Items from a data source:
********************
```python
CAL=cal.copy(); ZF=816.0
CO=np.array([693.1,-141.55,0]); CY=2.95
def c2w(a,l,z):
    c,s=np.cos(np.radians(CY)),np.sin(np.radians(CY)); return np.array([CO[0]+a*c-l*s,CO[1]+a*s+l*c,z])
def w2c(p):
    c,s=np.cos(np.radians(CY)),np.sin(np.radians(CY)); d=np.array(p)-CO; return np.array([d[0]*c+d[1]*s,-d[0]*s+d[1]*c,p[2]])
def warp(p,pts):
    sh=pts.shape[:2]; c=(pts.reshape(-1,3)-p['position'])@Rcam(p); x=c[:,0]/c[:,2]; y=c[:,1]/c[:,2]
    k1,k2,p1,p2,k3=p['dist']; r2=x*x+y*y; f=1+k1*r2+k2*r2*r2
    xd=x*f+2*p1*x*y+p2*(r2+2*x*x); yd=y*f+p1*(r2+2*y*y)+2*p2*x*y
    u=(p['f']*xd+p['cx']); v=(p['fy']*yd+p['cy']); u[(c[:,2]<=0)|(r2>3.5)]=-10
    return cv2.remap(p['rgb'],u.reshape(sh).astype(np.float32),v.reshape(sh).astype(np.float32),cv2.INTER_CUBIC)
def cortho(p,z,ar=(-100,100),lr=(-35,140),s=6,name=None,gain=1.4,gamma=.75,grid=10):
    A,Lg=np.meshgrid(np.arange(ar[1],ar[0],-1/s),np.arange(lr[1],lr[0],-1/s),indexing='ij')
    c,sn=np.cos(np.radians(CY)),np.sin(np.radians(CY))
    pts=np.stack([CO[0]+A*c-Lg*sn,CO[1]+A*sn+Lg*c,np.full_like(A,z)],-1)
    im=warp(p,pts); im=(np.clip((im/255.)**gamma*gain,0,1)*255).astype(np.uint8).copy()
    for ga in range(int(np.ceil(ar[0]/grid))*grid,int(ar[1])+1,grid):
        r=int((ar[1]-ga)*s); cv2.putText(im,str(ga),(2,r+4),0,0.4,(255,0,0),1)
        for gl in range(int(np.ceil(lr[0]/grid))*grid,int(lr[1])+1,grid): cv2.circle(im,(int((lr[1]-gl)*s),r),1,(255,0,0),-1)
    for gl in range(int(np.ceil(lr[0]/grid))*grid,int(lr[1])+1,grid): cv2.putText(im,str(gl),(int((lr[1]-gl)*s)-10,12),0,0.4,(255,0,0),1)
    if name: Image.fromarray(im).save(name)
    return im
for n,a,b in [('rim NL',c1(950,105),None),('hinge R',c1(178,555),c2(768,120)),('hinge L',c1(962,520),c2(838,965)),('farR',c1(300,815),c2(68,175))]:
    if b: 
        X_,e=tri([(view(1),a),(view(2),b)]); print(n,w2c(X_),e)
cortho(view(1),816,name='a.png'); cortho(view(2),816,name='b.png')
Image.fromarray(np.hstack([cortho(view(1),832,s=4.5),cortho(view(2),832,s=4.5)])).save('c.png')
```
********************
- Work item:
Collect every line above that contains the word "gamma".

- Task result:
def cortho(p,z,ar=(-100,100),lr=(-35,140),s=6,name=None,gain=1.4,gamma=.75,grid=10):
    im=warp(p,pts); im=(np.clip((im/255.)**gamma*gain,0,1)*255).astype(np.uint8).copy()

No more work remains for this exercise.